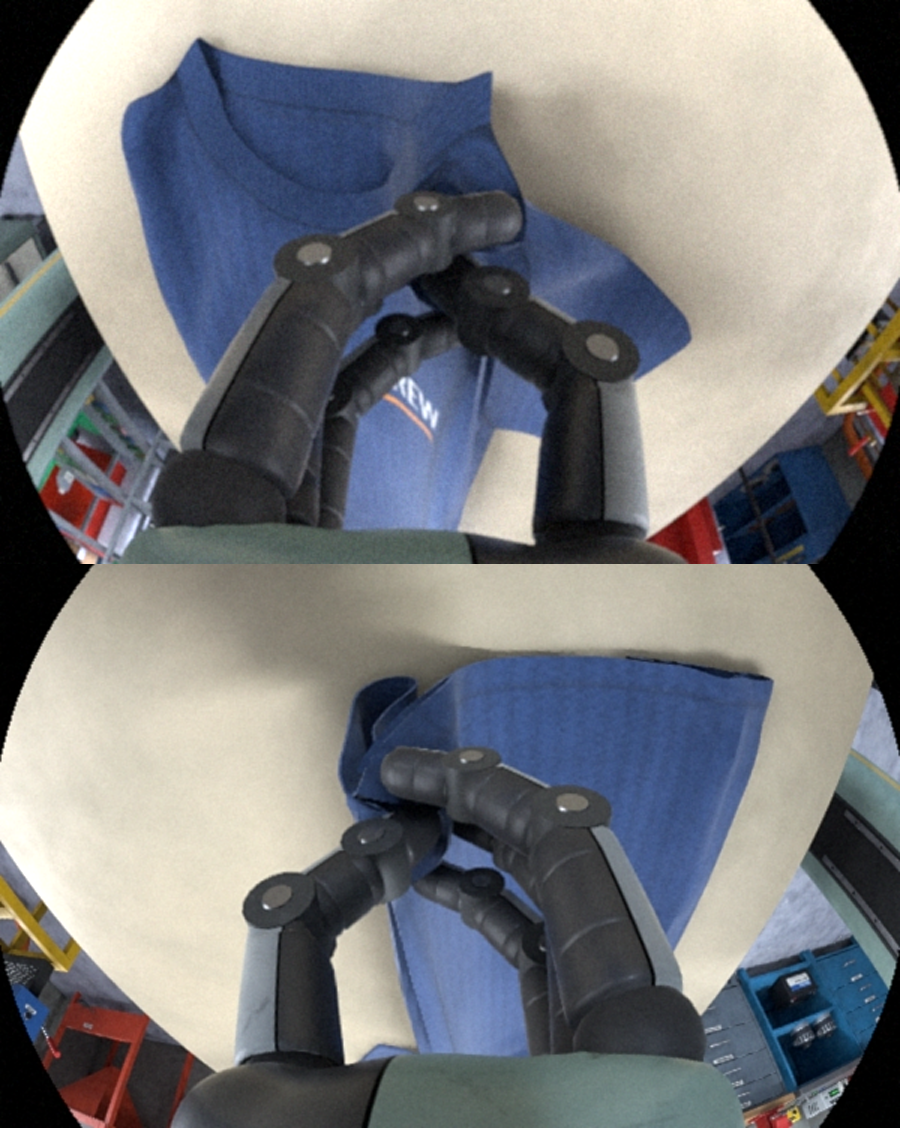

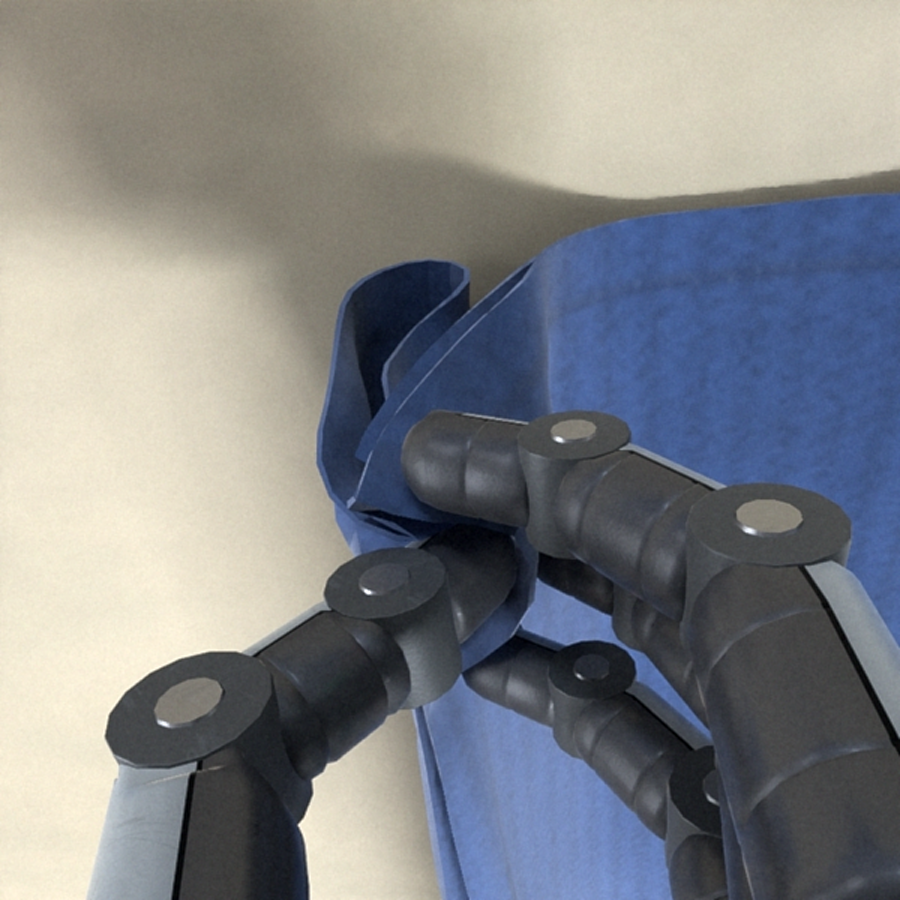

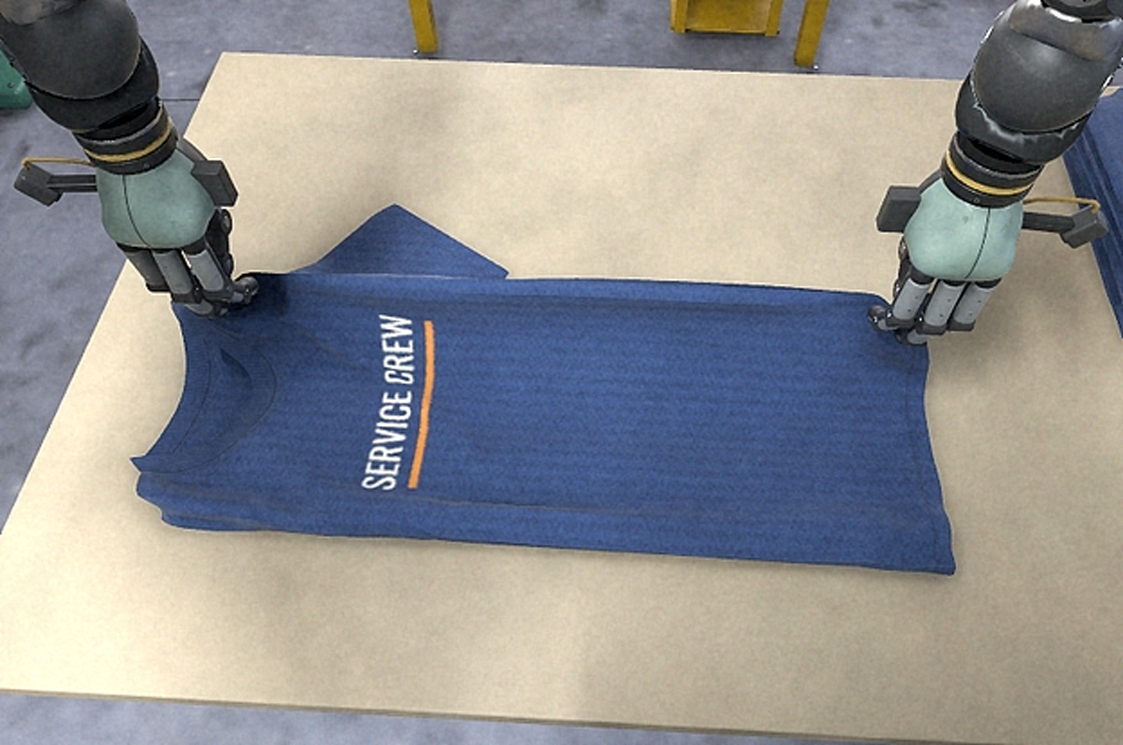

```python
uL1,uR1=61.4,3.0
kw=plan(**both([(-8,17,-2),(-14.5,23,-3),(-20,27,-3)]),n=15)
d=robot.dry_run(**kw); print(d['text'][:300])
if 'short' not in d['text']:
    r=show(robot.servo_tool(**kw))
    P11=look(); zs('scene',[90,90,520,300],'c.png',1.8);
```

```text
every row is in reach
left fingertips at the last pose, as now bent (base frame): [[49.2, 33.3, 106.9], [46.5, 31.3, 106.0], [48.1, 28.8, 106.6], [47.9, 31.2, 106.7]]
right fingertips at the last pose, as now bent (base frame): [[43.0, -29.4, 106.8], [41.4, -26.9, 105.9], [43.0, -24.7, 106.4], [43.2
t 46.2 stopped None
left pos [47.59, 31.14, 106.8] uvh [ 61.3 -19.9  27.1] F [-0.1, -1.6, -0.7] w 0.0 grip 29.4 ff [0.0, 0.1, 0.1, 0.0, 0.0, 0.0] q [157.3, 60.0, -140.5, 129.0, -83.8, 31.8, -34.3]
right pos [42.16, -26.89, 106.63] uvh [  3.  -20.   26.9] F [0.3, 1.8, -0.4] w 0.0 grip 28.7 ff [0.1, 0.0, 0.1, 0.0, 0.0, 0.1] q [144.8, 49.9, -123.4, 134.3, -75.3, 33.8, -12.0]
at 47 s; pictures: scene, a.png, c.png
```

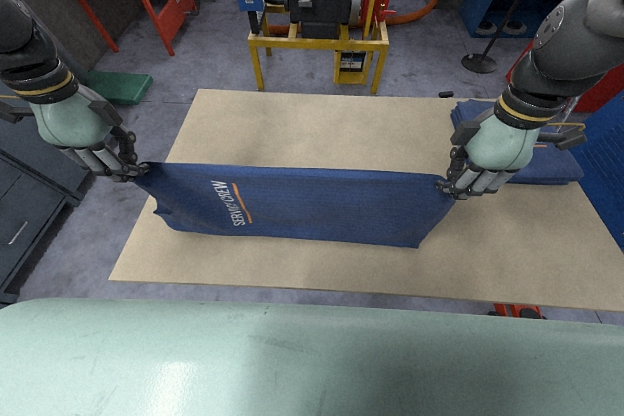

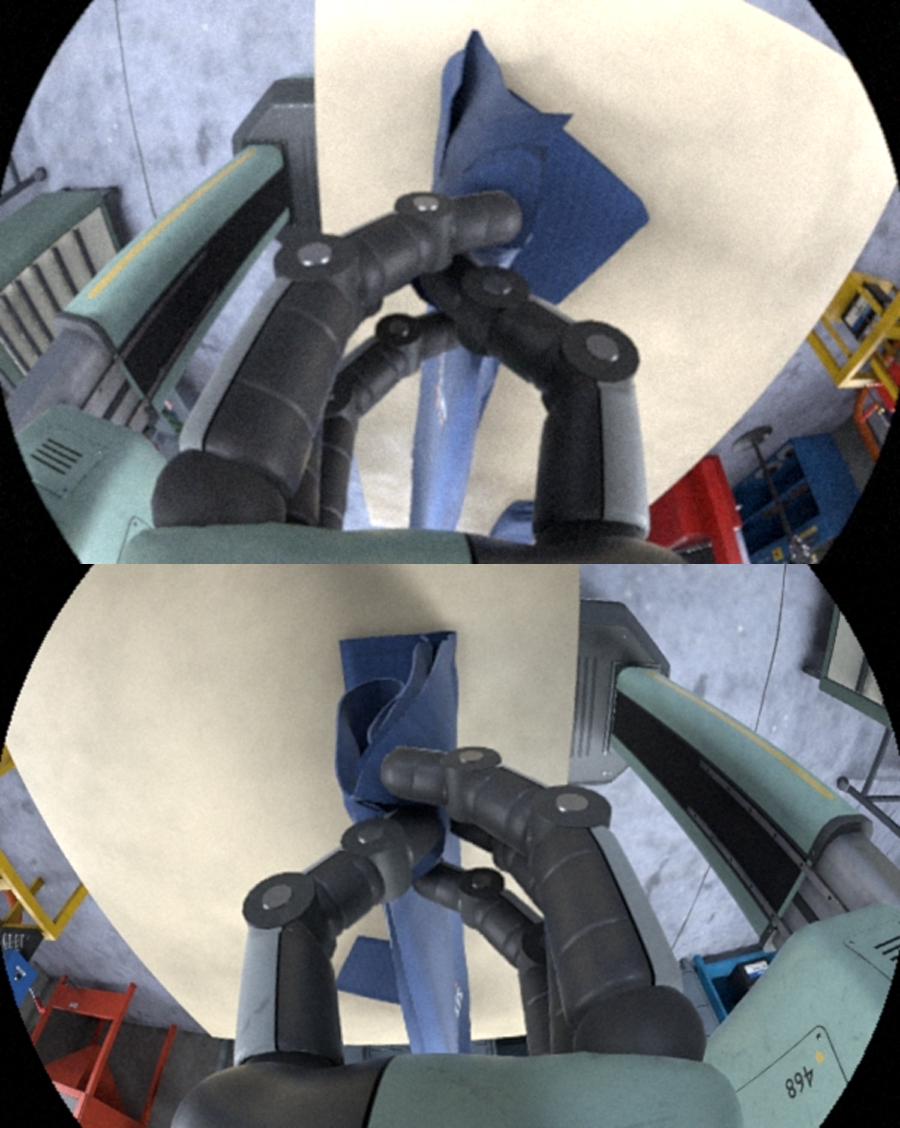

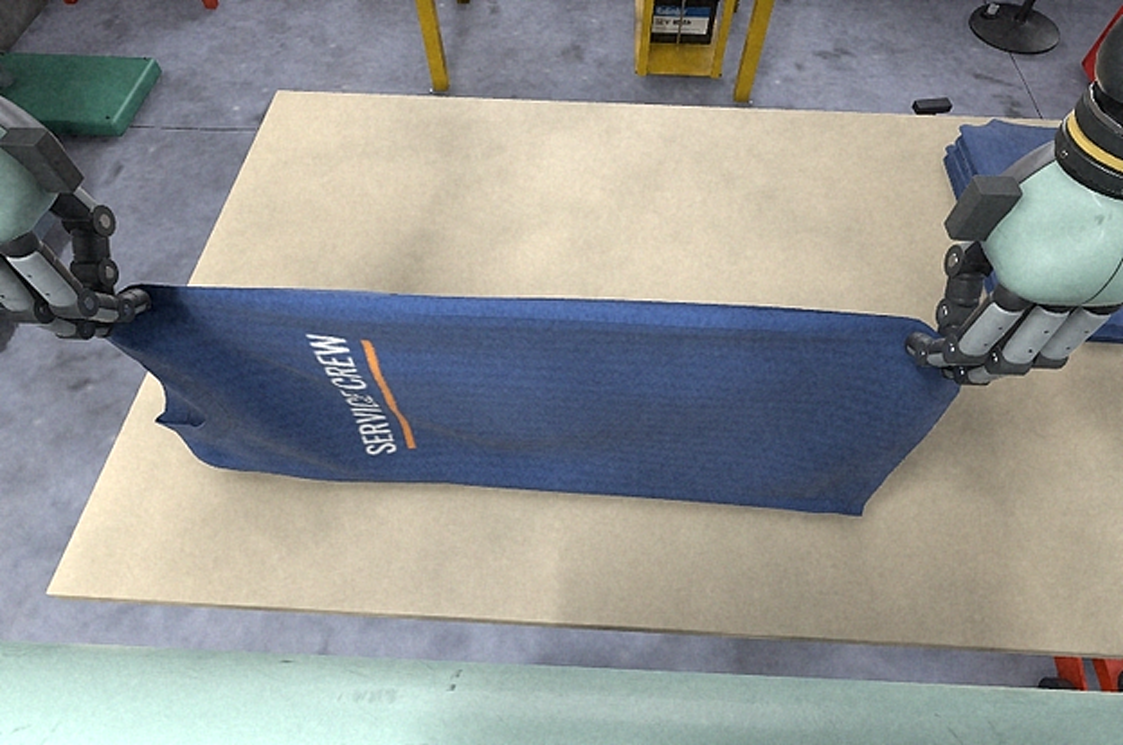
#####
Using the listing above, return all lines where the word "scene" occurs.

    P11=look(); zs('scene',[90,90,520,300],'c.png',1.8);
at 47 s; pictures: scene, a.png, c.png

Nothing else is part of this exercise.